Post by Secret Alias »

Continuing with the article as I have just walked the dog.
A more disturbing example is found when Smith pre-emptively confronts what he knows will be a likely objection to what we can, with good reason, refer to as Smith’s own “extravagance of exegetic fantasy”: Clement’s letter, if authentic, survived intact for over 1700 years without ever being quoted, referenced, or even acknowledged to exist. Smith’s treatment of this issue is elaborate and must be quoted in full
Strangely enough the same situation exists with respect to the Marcionites. I know it is a bad thing to have such broad interests and exceptional knowledge of early Christianity (and at the forum I am second only to Andrew in this respect). But ...

In Eznik and other earlier sources the EXACT SAME THING occurs. Yes, Morton Smith didn't see this or quote this. But I don't find that surprising because I see no reason for doubting the letters authenticity. Without citing the relevant sources as I feel it is everyone's duty who has pontificated on the question of authenticity should have rudimentary knowledge of the facts regarding "alternative gospels" here's the reality.

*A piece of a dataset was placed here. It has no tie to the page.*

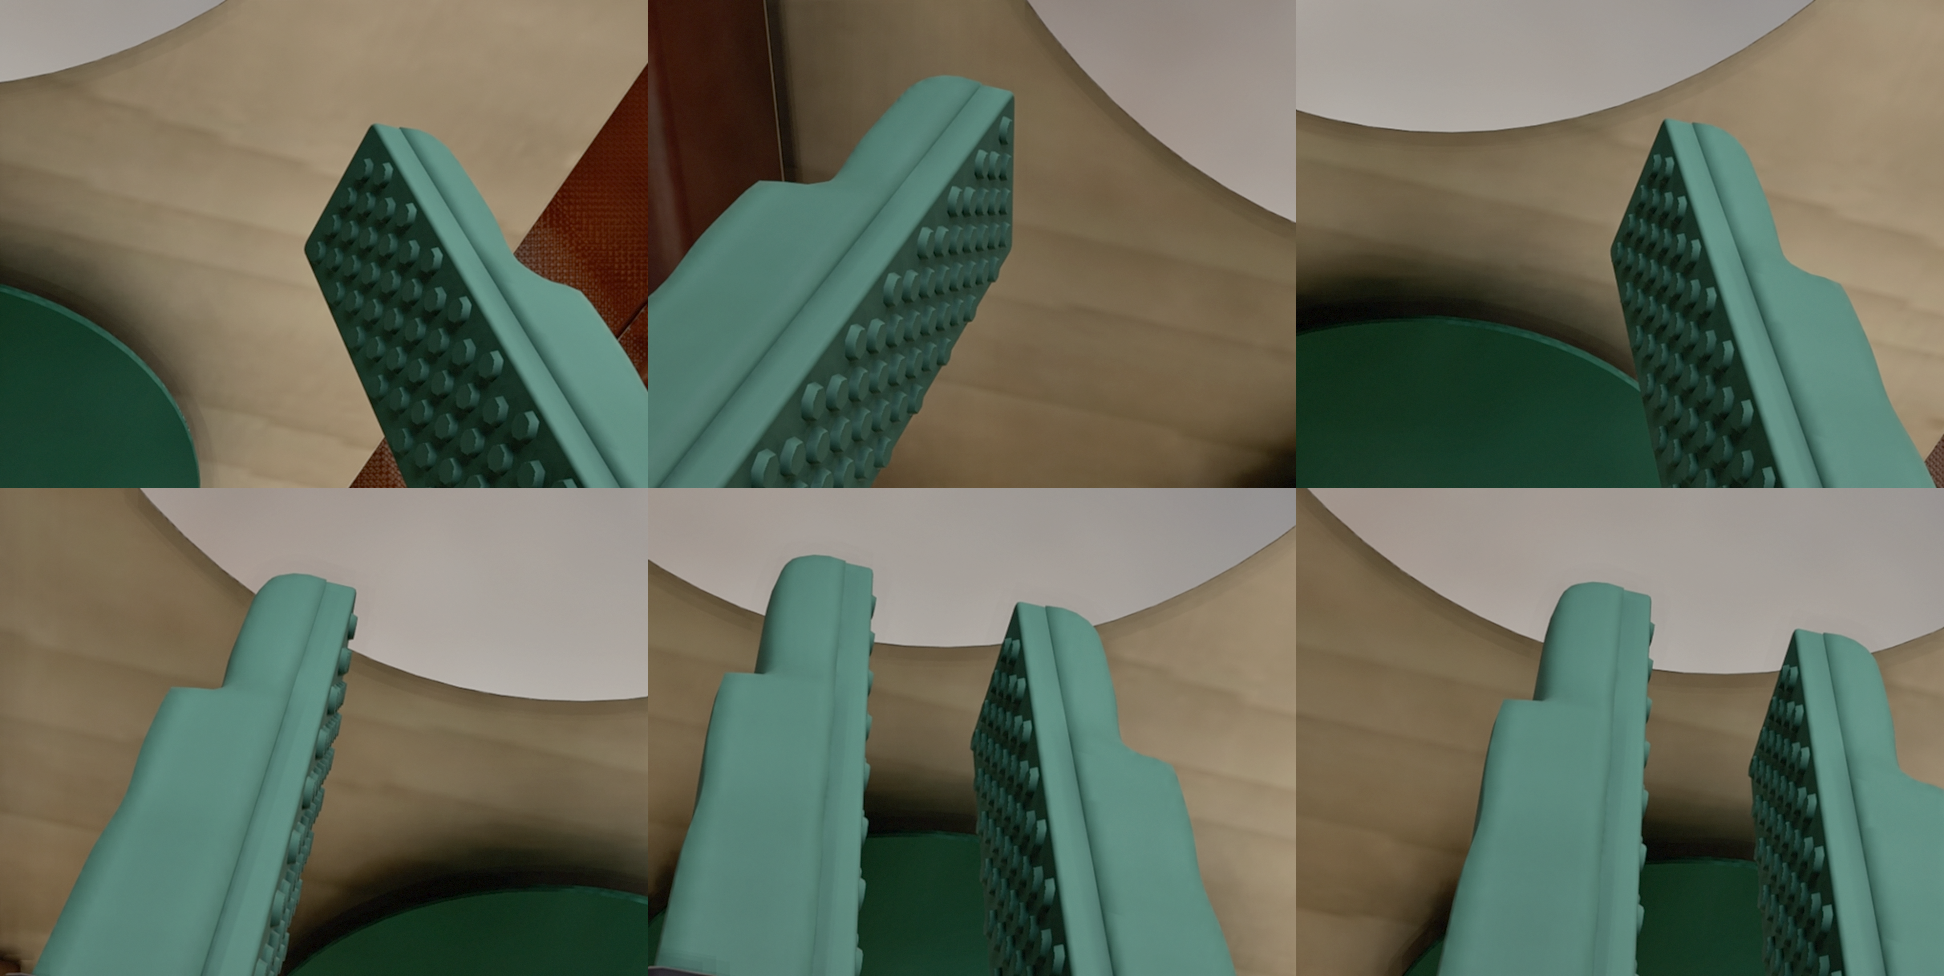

1. the Marcionites thought Paul wrote the gospel (the first gospel)
2. the gospel had no name (like Secret Mark) but was referred to as "the gospel of Jesus" or the gospel of Christ or the gospel of the Lord undoubtedly because of Mark 1:1
3. the Marcionites connected their gospel to Paul's heavenly ascent where, in the tradition of the mystery religions he received a revelation he couldn't reveal.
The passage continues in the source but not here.